SocketReactor uses NotificationCenter to notify observers. When a handler throws an exception, the NotificationCenter stops notifying the rest of the observers about that particular event instance and propagates the exception, which is eventually caught in the SocketReactor::run() method. This sequence of events is obviously not desirable and it is highly recommended that handlers wrap the code in try/catch and deal with all the exceptions internally, lest they disrupt the notification of the peers.

Creates the SocketReactor.

Creates the SocketReactor, using the given poll timeout.

The threadAffinity argument, when non-negative, indicates on which CPU core should the run() method run. Nonexisting core or situation when this feature is not implemented are silently ignored and this argument has no effect in such scenarios.

Creates the SocketReactor, using the given parameters. The threadAffinity argument, when non-negative, indicates on which CPU core should the run() method run. Nonexisting core or situation when this feature is not implemented are silently ignored and this argument has no effect in such scenarios.

Destroys the SocketReactor.

Registers an event handler with the SocketReactor.

Usage:

Poco::Observer<MyEventHandler, SocketNotification> obs(*this, &MyEventHandler::handleMyEvent);
reactor.addEventHandler(obs);

Returns the timeout.

Returns true if socket is registered with this rector.

Returns true if the observer is registered with SocketReactor for the given socket.

Unregisters an event handler with the SocketReactor.

Usage:

Poco::Observer<MyEventHandler, SocketNotification> obs(*this, &MyEventHandler::handleMyEvent);
reactor.removeEventHandler(obs);

Runs the SocketReactor.
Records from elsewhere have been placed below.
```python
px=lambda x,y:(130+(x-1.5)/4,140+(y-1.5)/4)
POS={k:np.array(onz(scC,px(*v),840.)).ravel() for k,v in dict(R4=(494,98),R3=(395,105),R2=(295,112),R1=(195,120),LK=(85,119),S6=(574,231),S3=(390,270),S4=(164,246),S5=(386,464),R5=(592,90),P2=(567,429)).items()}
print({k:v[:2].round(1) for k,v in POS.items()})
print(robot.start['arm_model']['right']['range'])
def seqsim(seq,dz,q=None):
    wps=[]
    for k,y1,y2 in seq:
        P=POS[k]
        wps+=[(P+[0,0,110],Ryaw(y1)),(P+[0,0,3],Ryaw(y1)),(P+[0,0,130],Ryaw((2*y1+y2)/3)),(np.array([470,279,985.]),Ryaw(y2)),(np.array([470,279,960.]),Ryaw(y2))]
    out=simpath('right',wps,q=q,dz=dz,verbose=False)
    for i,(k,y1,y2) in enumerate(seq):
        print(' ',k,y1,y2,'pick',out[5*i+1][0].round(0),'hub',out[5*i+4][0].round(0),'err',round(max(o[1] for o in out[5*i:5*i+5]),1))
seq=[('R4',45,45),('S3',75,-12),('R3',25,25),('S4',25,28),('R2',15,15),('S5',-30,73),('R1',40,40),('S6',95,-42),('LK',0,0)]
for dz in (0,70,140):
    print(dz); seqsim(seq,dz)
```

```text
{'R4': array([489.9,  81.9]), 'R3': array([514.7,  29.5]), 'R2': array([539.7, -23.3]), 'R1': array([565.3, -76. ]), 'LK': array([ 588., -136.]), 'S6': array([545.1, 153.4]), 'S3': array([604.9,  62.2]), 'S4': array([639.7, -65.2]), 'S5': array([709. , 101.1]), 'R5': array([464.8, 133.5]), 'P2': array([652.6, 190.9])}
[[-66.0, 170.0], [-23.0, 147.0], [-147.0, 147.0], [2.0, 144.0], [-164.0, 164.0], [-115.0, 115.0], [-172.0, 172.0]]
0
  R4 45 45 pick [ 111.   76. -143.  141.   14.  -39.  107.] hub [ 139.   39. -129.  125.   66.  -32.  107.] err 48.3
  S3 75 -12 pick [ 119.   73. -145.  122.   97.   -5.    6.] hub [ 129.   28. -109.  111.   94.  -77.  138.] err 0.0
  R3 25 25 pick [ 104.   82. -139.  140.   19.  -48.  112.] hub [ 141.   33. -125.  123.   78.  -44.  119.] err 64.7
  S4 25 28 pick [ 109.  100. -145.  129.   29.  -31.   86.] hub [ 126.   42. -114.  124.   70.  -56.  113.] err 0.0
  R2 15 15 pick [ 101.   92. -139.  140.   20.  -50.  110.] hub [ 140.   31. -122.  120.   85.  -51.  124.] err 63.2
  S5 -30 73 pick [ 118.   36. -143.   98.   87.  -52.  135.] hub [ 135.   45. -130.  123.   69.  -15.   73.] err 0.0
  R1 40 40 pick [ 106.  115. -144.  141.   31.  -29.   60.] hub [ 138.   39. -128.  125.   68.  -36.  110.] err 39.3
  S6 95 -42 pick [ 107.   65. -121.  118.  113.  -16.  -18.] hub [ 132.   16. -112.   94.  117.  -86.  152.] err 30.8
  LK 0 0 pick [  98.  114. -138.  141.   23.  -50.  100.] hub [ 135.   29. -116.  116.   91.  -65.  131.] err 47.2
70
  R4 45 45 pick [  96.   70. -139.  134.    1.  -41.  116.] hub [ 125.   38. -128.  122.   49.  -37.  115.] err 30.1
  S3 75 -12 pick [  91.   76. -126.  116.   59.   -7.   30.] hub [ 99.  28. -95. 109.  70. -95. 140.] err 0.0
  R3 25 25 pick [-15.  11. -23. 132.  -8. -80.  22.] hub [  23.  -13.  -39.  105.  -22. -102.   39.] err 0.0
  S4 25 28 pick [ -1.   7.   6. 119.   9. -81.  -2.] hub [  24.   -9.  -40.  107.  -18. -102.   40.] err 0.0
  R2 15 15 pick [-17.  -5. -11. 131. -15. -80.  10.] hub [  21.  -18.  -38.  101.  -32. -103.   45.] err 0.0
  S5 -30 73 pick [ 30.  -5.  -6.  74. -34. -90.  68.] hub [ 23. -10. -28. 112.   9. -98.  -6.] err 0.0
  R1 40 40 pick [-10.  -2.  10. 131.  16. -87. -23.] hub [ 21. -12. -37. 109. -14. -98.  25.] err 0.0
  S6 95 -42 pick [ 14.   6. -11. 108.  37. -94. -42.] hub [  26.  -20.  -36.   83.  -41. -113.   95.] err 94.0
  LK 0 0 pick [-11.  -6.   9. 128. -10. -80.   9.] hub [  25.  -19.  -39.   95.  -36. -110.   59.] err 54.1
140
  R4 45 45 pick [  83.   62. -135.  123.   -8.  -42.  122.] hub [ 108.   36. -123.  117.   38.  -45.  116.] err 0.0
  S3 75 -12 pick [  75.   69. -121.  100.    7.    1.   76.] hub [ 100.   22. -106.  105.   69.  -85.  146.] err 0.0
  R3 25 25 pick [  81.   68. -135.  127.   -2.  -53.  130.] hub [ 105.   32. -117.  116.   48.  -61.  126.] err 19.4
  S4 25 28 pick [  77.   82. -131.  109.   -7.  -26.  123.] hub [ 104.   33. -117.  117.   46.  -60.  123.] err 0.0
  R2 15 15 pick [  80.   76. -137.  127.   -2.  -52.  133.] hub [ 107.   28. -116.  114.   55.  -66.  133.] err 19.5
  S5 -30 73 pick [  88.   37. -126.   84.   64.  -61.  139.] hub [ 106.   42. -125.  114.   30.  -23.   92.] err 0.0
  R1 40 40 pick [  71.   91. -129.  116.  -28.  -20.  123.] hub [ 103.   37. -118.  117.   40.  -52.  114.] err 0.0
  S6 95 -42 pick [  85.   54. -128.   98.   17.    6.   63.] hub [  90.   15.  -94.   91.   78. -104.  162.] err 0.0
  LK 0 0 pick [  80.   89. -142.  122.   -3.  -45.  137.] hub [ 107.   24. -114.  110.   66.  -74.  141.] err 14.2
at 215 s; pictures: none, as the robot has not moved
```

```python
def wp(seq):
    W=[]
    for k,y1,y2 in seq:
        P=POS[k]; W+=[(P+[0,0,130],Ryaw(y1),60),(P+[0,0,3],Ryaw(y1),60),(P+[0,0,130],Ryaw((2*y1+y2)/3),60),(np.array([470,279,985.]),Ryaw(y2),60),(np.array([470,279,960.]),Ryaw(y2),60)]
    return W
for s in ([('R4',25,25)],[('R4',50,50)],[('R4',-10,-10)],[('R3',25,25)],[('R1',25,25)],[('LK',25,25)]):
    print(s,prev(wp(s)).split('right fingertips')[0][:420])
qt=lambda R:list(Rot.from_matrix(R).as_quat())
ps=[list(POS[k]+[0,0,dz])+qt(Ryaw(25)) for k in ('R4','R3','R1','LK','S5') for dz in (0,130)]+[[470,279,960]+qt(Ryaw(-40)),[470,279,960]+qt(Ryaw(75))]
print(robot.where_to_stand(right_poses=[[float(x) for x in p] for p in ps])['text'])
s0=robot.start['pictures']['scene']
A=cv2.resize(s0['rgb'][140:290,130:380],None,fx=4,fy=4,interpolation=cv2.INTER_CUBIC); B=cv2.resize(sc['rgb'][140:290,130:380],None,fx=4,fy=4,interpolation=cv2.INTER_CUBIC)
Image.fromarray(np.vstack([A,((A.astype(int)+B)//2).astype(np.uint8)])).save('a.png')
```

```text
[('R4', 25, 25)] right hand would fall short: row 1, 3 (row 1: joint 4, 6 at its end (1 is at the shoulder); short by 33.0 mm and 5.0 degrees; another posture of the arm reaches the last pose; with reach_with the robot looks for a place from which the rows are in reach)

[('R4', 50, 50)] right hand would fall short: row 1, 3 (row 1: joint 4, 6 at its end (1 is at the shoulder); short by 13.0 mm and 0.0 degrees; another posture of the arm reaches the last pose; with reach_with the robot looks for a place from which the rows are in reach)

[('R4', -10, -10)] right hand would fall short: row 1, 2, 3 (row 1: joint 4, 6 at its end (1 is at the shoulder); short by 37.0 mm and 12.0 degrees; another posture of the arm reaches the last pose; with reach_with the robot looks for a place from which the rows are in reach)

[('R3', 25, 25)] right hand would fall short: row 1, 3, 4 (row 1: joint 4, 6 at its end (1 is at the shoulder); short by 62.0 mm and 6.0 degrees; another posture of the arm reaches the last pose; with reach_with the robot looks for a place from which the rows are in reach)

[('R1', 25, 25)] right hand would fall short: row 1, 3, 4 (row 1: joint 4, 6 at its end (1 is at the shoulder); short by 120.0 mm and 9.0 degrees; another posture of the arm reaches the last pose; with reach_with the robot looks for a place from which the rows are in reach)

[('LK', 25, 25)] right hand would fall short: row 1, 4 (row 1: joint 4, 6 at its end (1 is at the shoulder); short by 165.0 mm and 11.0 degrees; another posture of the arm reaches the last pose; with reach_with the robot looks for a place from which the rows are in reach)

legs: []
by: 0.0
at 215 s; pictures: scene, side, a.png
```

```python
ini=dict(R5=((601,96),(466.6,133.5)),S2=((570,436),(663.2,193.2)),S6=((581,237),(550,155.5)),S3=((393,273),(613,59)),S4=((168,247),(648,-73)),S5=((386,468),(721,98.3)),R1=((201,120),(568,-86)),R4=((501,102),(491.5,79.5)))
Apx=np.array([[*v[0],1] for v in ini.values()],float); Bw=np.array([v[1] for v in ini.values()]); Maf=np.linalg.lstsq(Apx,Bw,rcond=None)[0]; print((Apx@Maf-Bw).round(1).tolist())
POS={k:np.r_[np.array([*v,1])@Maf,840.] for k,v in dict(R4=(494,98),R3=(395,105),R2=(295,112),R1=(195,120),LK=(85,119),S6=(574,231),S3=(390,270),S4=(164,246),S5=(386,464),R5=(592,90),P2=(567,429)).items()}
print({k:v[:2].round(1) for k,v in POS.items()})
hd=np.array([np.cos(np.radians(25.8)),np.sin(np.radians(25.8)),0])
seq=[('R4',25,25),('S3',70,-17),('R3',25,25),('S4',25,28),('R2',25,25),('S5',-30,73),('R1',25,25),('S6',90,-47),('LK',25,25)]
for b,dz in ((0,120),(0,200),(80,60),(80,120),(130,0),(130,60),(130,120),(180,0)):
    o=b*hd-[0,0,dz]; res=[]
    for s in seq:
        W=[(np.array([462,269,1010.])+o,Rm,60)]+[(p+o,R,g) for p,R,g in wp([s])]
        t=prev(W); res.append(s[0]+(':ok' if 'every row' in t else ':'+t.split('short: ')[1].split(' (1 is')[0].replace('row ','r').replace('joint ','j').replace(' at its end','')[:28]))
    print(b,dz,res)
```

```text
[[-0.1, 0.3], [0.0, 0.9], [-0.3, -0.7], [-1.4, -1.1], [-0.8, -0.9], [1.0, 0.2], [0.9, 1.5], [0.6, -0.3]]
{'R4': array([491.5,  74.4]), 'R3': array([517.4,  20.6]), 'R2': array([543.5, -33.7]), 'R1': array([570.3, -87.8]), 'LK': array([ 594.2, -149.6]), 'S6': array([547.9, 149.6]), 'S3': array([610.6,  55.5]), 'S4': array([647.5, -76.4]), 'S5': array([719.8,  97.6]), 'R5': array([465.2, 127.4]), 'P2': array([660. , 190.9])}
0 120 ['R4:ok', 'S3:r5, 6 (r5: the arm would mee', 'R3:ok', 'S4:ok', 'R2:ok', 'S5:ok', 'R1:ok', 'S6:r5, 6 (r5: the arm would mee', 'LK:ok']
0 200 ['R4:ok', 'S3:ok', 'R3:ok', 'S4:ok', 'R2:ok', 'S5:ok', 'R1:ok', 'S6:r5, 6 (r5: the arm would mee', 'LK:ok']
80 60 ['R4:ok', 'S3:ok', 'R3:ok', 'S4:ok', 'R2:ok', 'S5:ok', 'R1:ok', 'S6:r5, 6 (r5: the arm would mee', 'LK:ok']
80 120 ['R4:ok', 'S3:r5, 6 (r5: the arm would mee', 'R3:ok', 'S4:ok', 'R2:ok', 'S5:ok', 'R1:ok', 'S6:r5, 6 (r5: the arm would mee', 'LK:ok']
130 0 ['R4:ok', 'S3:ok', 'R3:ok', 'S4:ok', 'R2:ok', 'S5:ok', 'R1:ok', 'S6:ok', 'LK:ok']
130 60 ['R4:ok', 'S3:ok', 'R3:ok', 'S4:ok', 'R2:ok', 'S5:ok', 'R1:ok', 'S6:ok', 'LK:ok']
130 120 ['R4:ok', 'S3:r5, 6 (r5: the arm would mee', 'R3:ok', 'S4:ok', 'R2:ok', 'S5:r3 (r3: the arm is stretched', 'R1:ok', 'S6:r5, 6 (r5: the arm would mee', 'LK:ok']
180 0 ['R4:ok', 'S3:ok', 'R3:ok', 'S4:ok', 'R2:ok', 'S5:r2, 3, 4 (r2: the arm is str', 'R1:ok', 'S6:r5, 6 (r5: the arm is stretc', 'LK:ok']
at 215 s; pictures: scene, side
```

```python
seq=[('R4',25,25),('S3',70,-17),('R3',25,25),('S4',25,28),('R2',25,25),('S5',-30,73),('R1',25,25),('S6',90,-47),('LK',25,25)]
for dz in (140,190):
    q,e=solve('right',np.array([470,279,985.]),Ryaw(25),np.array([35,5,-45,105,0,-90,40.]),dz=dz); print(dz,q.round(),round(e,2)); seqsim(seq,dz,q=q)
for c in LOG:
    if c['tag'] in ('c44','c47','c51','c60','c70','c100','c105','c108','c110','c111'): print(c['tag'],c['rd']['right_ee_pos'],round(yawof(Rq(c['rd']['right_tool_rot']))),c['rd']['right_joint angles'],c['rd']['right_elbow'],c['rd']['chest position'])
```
The reactor will run until stop() is called (in a separate thread). Can be overriden by inheriting classes.

See also: Poco::Runnable::run()

Sets the timeout.

If no socket event occurs for the given timeout interval, a timeout event is sent to all event listeners.

The default timeout is 250 milliseconds;

The timeout is passed to the PollSet::poll() method.

Stops the SocketReactor.

The reactor will be stopped when the next event (including a timeout event) occurs.

Wakes up idle reactor.

Dispatches the given notification to all observers registered for the given socket.

Dispatches the given notification to all observers.

Notifies all subscribers when the reactor loop throws an exception.

Notifies all subscribers when the reactor loop throws an exception.

Called when the SocketReactor is about to terminate.

Can be overridden by subclasses. The default implementation dispatches the ShutdownNotification and thus should be called by overriding implementations.

Called if the timeout expires and no other events are available.

Can be overridden by subclasses. The default implementation dispatches the TimeoutNotification and thus should be called by overriding implementations.